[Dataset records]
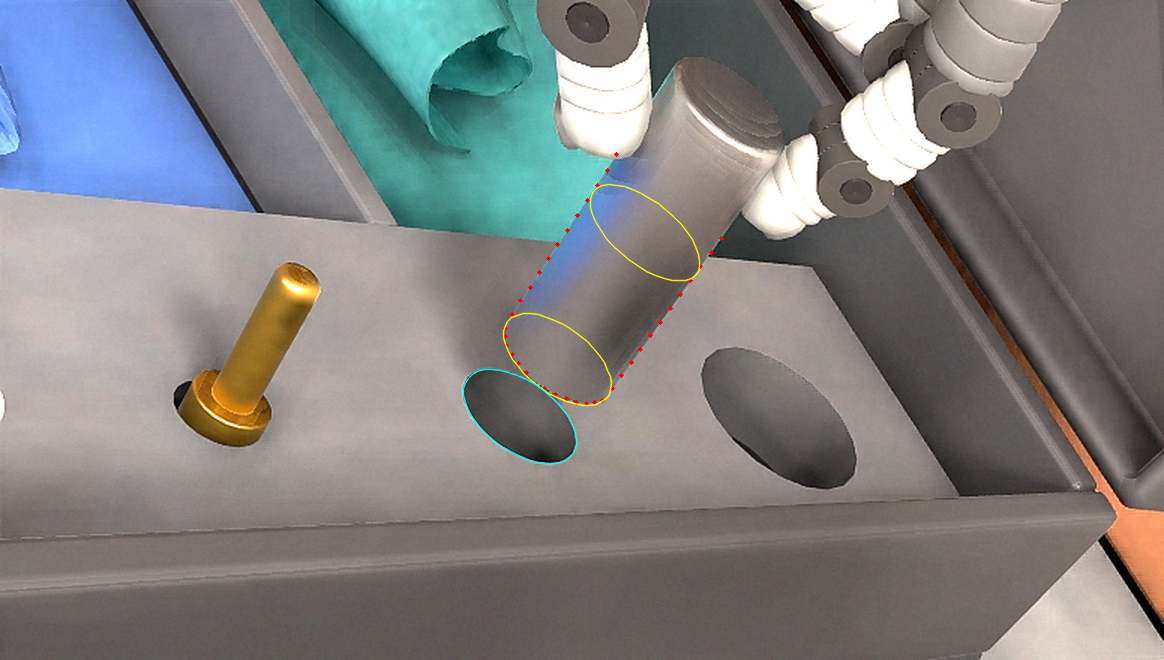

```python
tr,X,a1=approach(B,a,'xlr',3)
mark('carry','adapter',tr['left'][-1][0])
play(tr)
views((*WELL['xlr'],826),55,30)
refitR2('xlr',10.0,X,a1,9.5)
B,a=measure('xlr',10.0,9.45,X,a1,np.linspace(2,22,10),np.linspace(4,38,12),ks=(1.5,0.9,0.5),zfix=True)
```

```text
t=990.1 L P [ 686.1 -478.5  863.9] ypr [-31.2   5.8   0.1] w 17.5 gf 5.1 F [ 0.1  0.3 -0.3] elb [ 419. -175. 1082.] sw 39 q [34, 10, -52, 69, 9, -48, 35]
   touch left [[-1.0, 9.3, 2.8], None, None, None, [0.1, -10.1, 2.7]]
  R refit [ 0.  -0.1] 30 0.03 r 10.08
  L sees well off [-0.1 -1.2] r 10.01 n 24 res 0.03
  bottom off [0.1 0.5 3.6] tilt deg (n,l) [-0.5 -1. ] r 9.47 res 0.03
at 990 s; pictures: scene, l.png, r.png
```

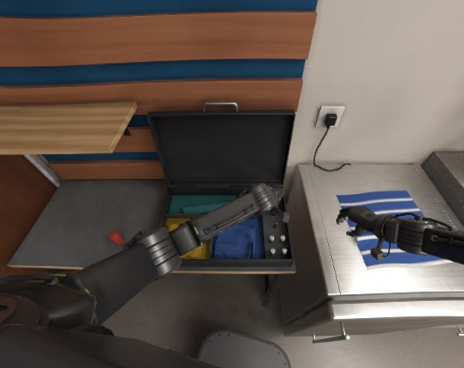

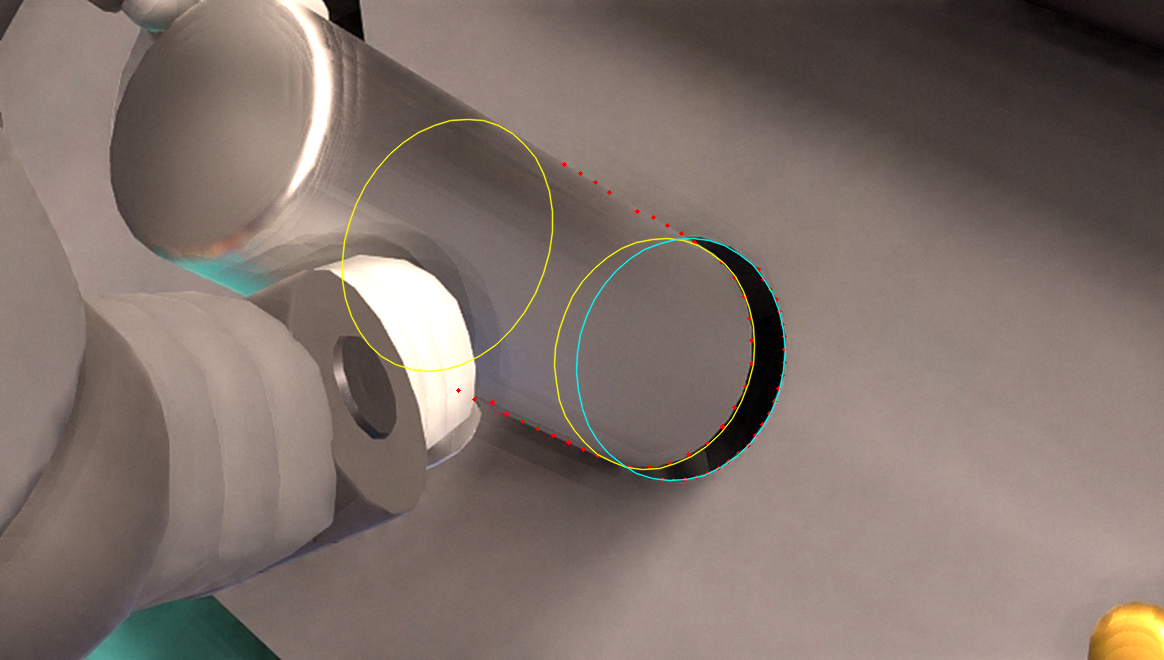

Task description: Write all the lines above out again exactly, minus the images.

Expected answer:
```python
tr,X,a1=approach(B,a,'xlr',3)
mark('carry','adapter',tr['left'][-1][0])
play(tr)
views((*WELL['xlr'],826),55,30)
refitR2('xlr',10.0,X,a1,9.5)
B,a=measure('xlr',10.0,9.45,X,a1,np.linspace(2,22,10),np.linspace(4,38,12),ks=(1.5,0.9,0.5),zfix=True)
```

```text
t=990.1 L P [ 686.1 -478.5  863.9] ypr [-31.2   5.8   0.1] w 17.5 gf 5.1 F [ 0.1  0.3 -0.3] elb [ 419. -175. 1082.] sw 39 q [34, 10, -52, 69, 9, -48, 35]
   touch left [[-1.0, 9.3, 2.8], None, None, None, [0.1, -10.1, 2.7]]
  R refit [ 0.  -0.1] 30 0.03 r 10.08
  L sees well off [-0.1 -1.2] r 10.01 n 24 res 0.03
  bottom off [0.1 0.5 3.6] tilt deg (n,l) [-0.5 -1. ] r 9.47 res 0.03
at 990 s; pictures: scene, l.png, r.png
```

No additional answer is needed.